1) Tiga Lembaga Pengisi Jabatan
Sembilan orang hakim konstitusi diisi oleh calon
yang dipilih oleh 3 lembaga, yaitu :
a)
3 (tiga) orang oleh Dewan Perwakilan
Rakyat
b)
3 (tiga) orang oleh Presiden
c)
dan 3 (tiga) orang oleh Mahkamah Agung[2].
Jika terdapat lowongan jabatan, maka lembaga yang
akan mengisi lowongan tersebut adalah lembaga darimana pencalonan hakim
sebelumnya berasal. Misalnya, hakim “A” meninggal dunia atau diberhentikan,
maka apabila pengusulan pencalonannya sebelumnya berasal dari Pemerintah,
berarti Presidenlah yang berwenang menentukan calon pengganti hakim yang
meninggal tersebut. Jika pencalonannya sebelumnya berasal dari Dewan Perwakilan
Rakyat, maka pengisian jabatan penggantinya juga harus diajukan oleh DPR
setelah melalui proses pemilihan sebagaimana seharusnya. Dengan kata lain,
dalam rekruitmen hakim konstitusi, Mahkamah Konstitusi berhubungan erat dengan
3 (tiga) lembaga negara yang sederajat, yaitu: Presiden, Dewan Perwakilan
Rakyat, dan Mahkamah Agung.
2)
Hubungan
dengan Mahkamah Agung
Selain hal-hal yang diuraikan di
atas, hubungan antara Mahkamah Konstitusi dengan Mahkamah Agung juga terkait
dengan materi perkara pengujian undang-undang. Setiap perkara yang telah
diregistrasi wajib diberitahukan kepada Mahkamah Agung, agar pemeriksaan atas
perkara pengujian peraturan di bawah undang-undang yang bersangkutan oleh
Mahkamah Agung dihentikan sementara sampai putusan atas perkara.

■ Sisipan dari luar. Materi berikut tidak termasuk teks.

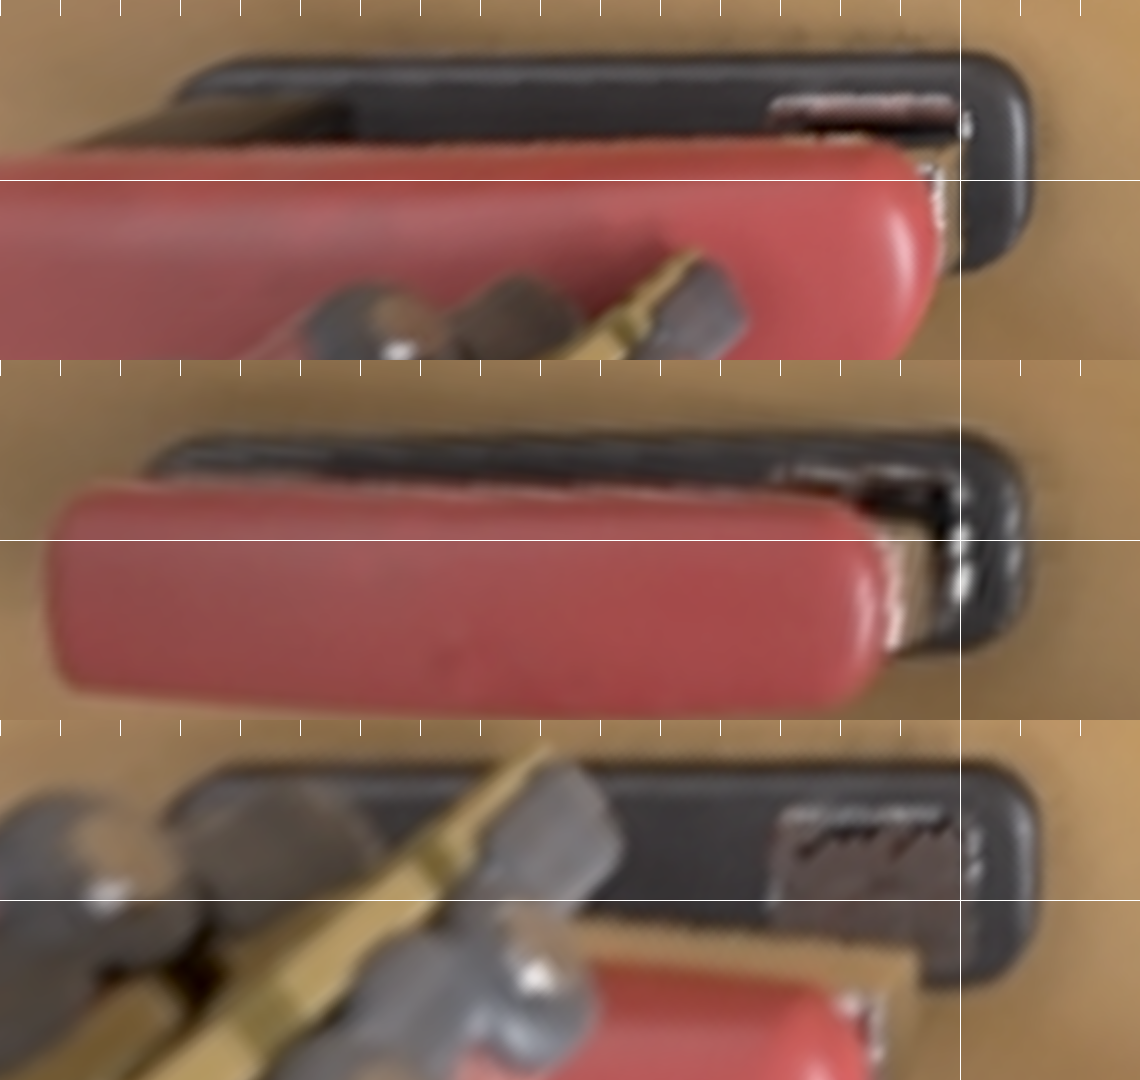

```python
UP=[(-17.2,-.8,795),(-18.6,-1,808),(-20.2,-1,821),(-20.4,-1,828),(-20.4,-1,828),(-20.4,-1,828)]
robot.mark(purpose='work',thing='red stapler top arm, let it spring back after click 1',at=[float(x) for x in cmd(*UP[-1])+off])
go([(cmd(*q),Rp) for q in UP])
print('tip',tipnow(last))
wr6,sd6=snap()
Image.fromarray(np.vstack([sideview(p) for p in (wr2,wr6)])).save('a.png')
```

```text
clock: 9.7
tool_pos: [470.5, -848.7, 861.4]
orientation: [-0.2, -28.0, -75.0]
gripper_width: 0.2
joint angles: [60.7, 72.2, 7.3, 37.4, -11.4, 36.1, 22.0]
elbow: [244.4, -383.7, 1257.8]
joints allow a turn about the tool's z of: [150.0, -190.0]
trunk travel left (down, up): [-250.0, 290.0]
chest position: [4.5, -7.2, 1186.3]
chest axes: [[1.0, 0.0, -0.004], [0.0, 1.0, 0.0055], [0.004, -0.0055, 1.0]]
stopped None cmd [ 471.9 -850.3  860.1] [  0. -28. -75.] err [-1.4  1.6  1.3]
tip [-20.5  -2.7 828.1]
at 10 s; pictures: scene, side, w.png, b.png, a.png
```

Mengenai kemungkinan sengketa
kewenangan antar lembaga negara, untuk sementara waktu menurut ketentuan Pasal
65 UU No. 24 Tahun 2003 tentang Mahkamah Konstitusi[3],
Mahkamah Agung dikecualikan dari ketentuan mengenai pihak yang dapat berperkara
di Mahkamah Konstitusi, khususnya yang berkaitan dengan perkara sengketa
kewenangan antar lembaga negara. Apakah pengecualian ini tepat? Sesungguhnya
ketentuan semacam ini kurang tepat, karena sebenarnya tidaklah terdapat alasan
yang kuat untuk mengecualikan Mahkamah Agung sebagai ‘potential party’ dalam perkara sengketa kewenangan. Salah satu
alasan mengapa pengecualian ini diadakan ialah karena pembentuk undang-undang
menganggap bahwa sebagai sesama lembaga pelaksana kekuasaan kehakiman tidak
seharusnya Mahkamah Agung ditempatkan sebagai pihak yang berperkara di Mahkamah
Konstitusi. Putusan Mahkamah Agung, seperti halnya Mahkamah Konstitusi bersifat
final, dan karena itu dikuatirkan jika Mahkamah Agung dijadikan pihak,
putusannya menjadi tidak final lagi. Di samping itu, timbul pula kekuatiran
jika Mahkamah Agung menjadi pihak yang bersengketa dengan Mahkamah Konstitusi,
maka kewenangan utnuk memutus secara sepihak ada pada Mahkamah Konstitusi. Oleh
karena itu, diambil jalan pintas untuk mengecualikan Mahkamah Agung dari
ketentuan mengenai pihak yang dapat berperkara dalam persoalan sengketa
kewenangan konstitusional di Mahkamah Konstitusi.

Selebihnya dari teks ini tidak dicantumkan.